Avant la Révolution les manants des campagnes vivaient dans des conditions difficiles. Taillables et corvéables à merci, ils devaient se soumettre au bon vouloir des gens de noblesse.
À Chaumeray le seigneur exigeait que les jeunes filles passent la nuit précédant leur mariage en sa compagnie. Dans la soirée, deux de ses hommes de confiance venaient chercher la future mariée chez ses parents et la conduisaient au manoir du potentat. Là, la jeune fille devait satisfaire aux exigences de celui qui se considérait comme son maître.
Les parents n'appréciaient guère, la jeune fille encore moins. La colère grondait dans les chaumières, mais les manants ne se révoltaient pas. Ils dépendaient trop du seigneur. Les terres qu'ils cultivaient lui appartenaient. Il leur fallait prendre leur mal en patience en attendant des jours meilleurs.
Cependant, lasses d'être importunées, les futures mariées avaient pris l'habitude de se réfugier au presbytère de Chaumeray la veille de leur mariage. Elles étaient accueillies par le chapelain dans la maison que ce dernier occupait juste à côté de l'édifice religieux. Elles se sentaient en sécurité sous sa protection. Le lendemain, elles n'avaient qu'un pas à faire pour se marier à la chapelle. Mais le seigneur éventa vite le subterfuge et ne tarda pas à envoyer ses gardes chercher les jeunes filles au presbytère.
Un manant du pays, soucieux d'éviter le déshonneur à sa promise, décida de se rendre à sa place au manoir du potentat. La veille de son mariage, il s'habilla dans des vêtements de femme et attendit chez le chapelain les gardes chargés de le conduire.

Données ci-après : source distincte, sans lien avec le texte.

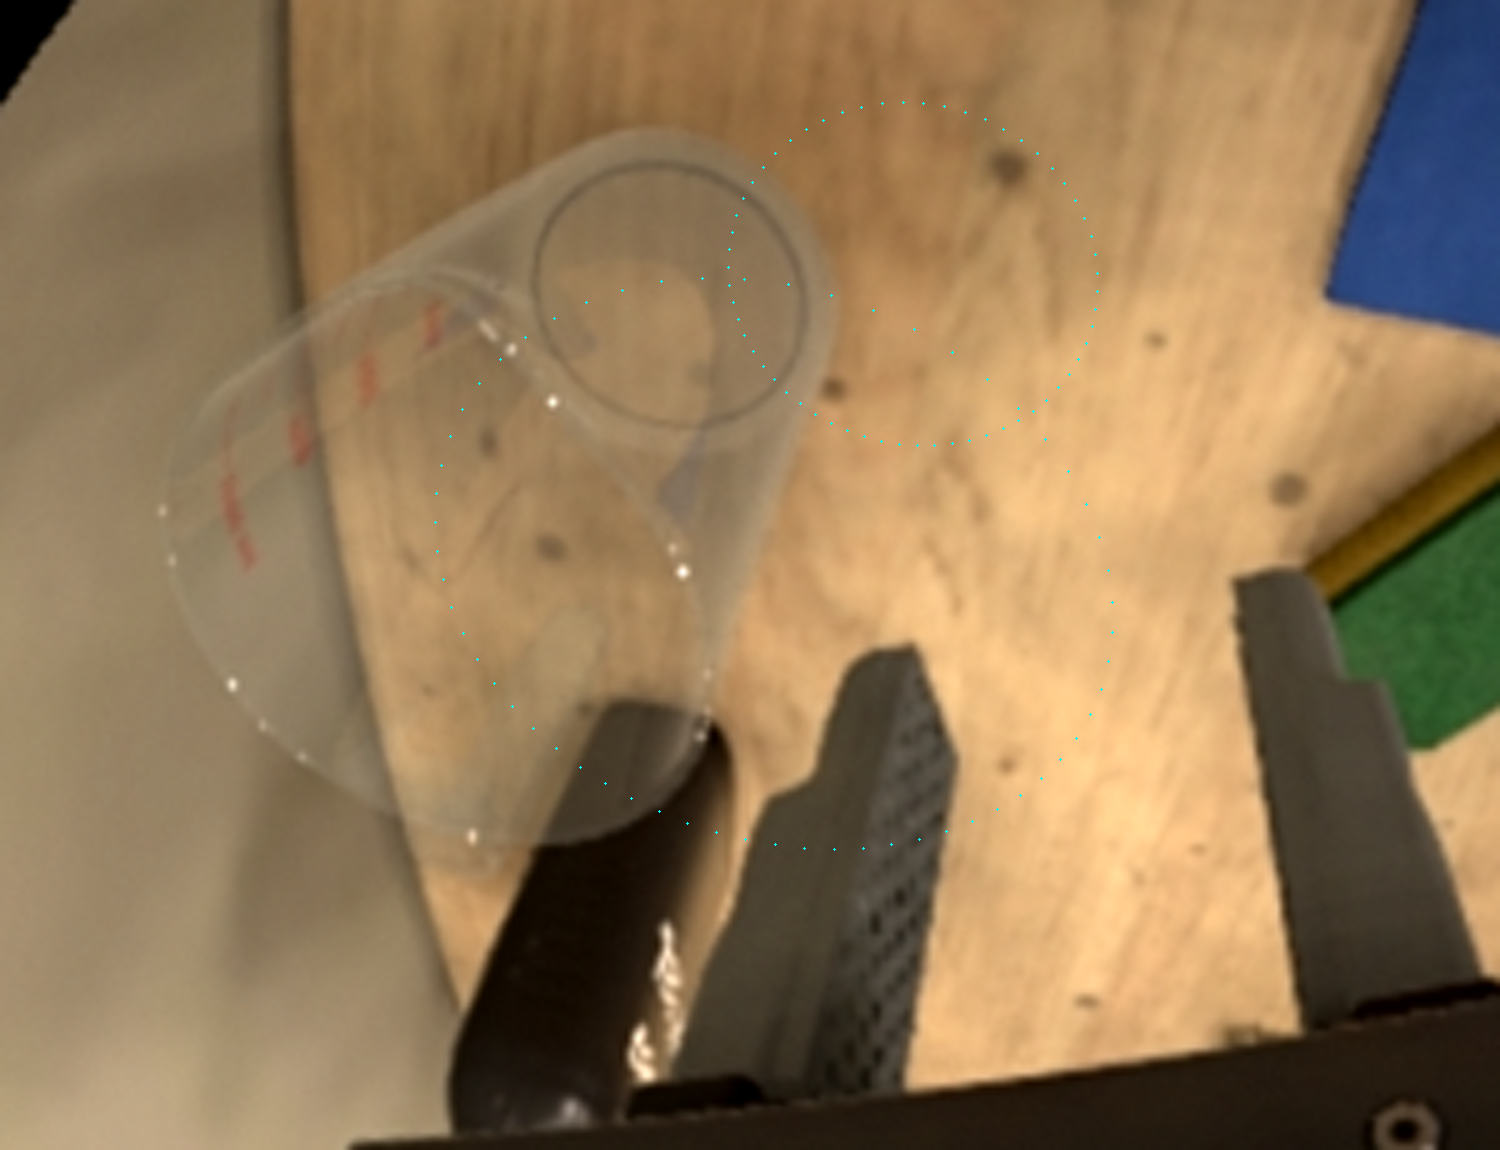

Ces derniers vinrent plus tard que d'habitude chercher la jeune fille. Il faisait déjà nuit et dans l'obscurité ils distinguaient mal la personne qu'ils emmenaient.
C'était, leur avait-on dit, la plus belle fille du pays. Il fallait absolument l'amener au manoir. Eux n'avaient qu'une hâte : remplir leur engagement vis-à-vis du seigneur et recevoir la récompense qui leur avait été promise. Le long du chemin, la fausse jeune fille dut écouter nombre de plaisanteries de mauvais goût, mais elle n'y répondit pas.
Arrivés au manoir, les gardes frappèrent trois coups à la porte d'entrée et donnèrent le mot de passe convenu. La porte s'ouvrit. Deux hommes, que la jeune fille reconnut comme étant les valets du château, s'approchèrent et échangèrent quelques mots à voix basse avec les gardes. Ces derniers reçurent leur récompense et disparurent aussitôt, non sans avoir remercié au préalable le seigneur de sa bonté et de sa générosité.
Poussée sans ménagement dans la salle d'entrée du manoir, la jeune fille fit soudain front et enleva d'un geste rapide le fichu qui enveloppait son visage, laissant apparaître la tête d'un fort gaillard devant les yeux atterrés des deux valets. Le futur marié ne perdit pas un instant. Il sortit le poignard qu'il avait caché dans une des manches de son vêtement et en frappa à plusieurs reprises les deux serviteurs du potentat. Couverts de sang, ils s'écroulèrent sur le sol en râlant sans avoir tenté le moindre geste de défense.
Le jeune manant ne s'attarda pas sur les lieux. Se sauvant à travers champs et bois, il regagna sa chaumière et s'y cacha. Lorsque les manants de la région apprirent l'exploit qu'il avait réalisé, ils s'empressèrent de venir le féliciter pour son courage et le remercier d'avoir vengé l'honneur des jeunes filles à marier.
Quant au potentat, la vue de ses valets, allongés sans vie sur le dallage de la salle, le fit sans doute réfléchir, car par la suite il n'importuna plus les futures mariées du pays.